Rada Ministrów zaakceptowała podniesienie kwoty wolnej od podatku do ośmiu tysięcy złotych. W praktyce oznacza to, że ze zmiany skorzysta jedynie niewielka grupa obywateli, która i tak znacząco nie podreperuje swojego domowego budżetu.

Kwota wolna od podatku to poziom dochodów, przy uzyskaniu których nie jesteśmy zobowiązani do odprowadzenia na rzecz państwa podatku dochodowego. Propozycja zakłada podniesienie jej z 6,6 tys. złotych do kwoty 8 tysięcy złotych już od 1 stycznia przyszłego roku. Oznacza to, że jeśli zmiany wejdą w życie, to w przyszłym roku podatku nie zapłacą osoby, które zarobią do ośmiu tysięcy złotych w 12 miesięcy. Według szacunków będzie to około sześciu milionów osób.

– Jednocześnie przewidziano utrzymanie degresywnej kwoty wolnej od podatku dla dochodów stanowiących podstawę opodatkowania przekraczającą 8 tys. zł, ale nieprzekraczającą 13 tys. zł oraz dla dochodów stanowiących podstawę opodatkowania przekraczającą 85 tys. 528 zł, lecz nieprzekraczającą 127 tys. zł – poinformowało w komunikacie Centrum Informacyjne Rządu.

Zmiany wpłyną także na osoby, które wykonują tzw. zawody twórcze. O 100 procent podniesiono roczny limit 50% kosztów uzyskania przychodów. Wyniesie on teraz 85 tys. 528 złotych.

Korzyści o ograniczonej skali

Łukasz Kozłowski, ekspert ekonomiczny Pracodawców RP uważa, że ze względu na wiele wyłączeń z nowych przepisów realnie skorzysta jedynie niewielka grupa podatników np. okazjonalnie dorabiający studenci lub świadczeniobiorcy najniższych rent.

– Różnicę odczują wyłącznie osoby zarabiające w skali roku znacznie poniżej obowiązującej stawki płacy minimalnej oraz nisko wynagradzane osoby niepodlegające ubezpieczeniu zdrowotnemu, czyli przede wszystkim pracujący na umowach o dzieło.

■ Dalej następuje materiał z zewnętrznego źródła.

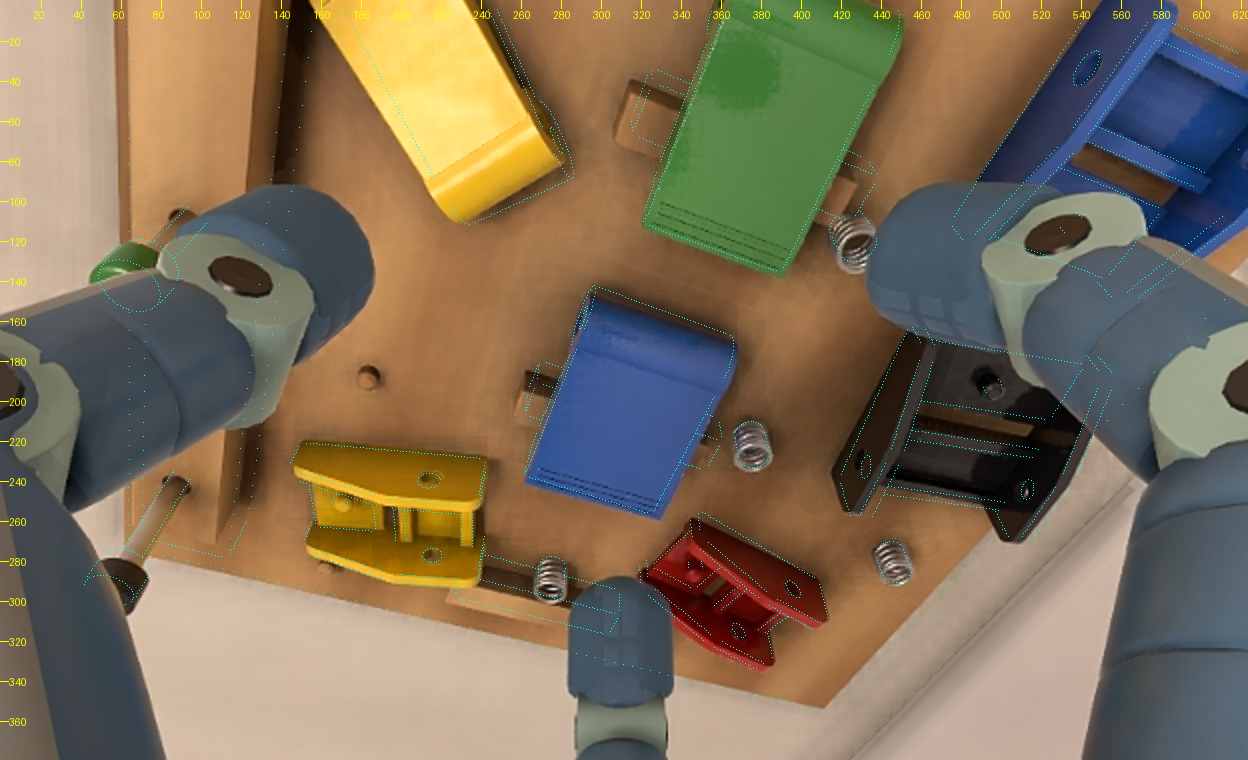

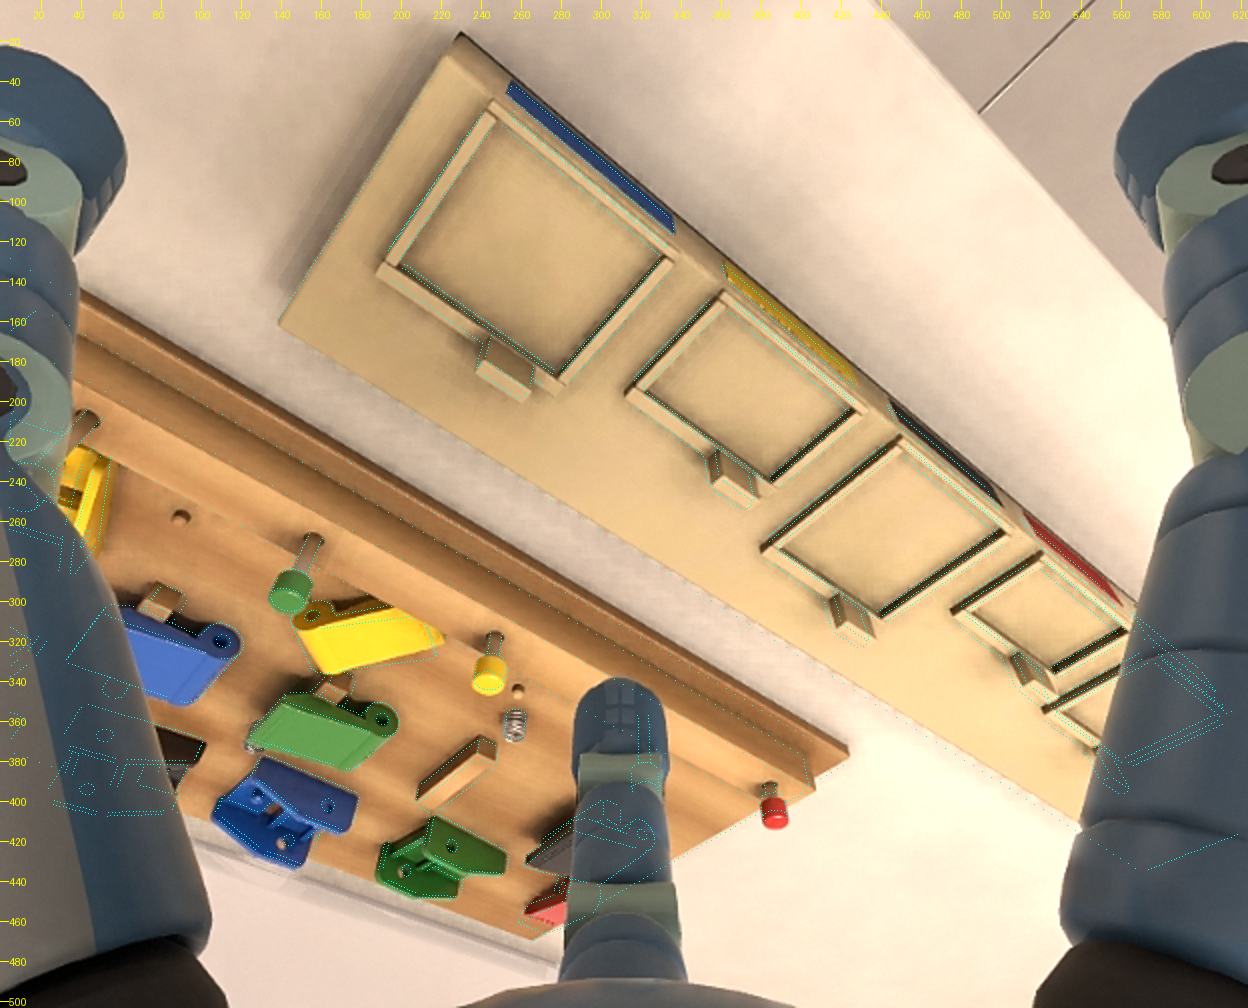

Z kwoty wolnej od podatku równej 8000 zł będą mogli skorzystać tylko ci, którzy zarabiają mniej niż ok. 670 zł netto miesięcznie – uważa Kozłowski.

Co z pozostałymi podatnikami? – Dla zdecydowanej większości podatników kwota wolna pozostanie na starym poziomie, co oznacza, że na skutek działania inflacji efektywna stawka podatkowa ulegnie nawet nieznacznemu wzrostowi. Jest to zatem korzystna zmiana, ale o bardzo ograniczonej skali i zasięgu oddziaływania – podsumowuje.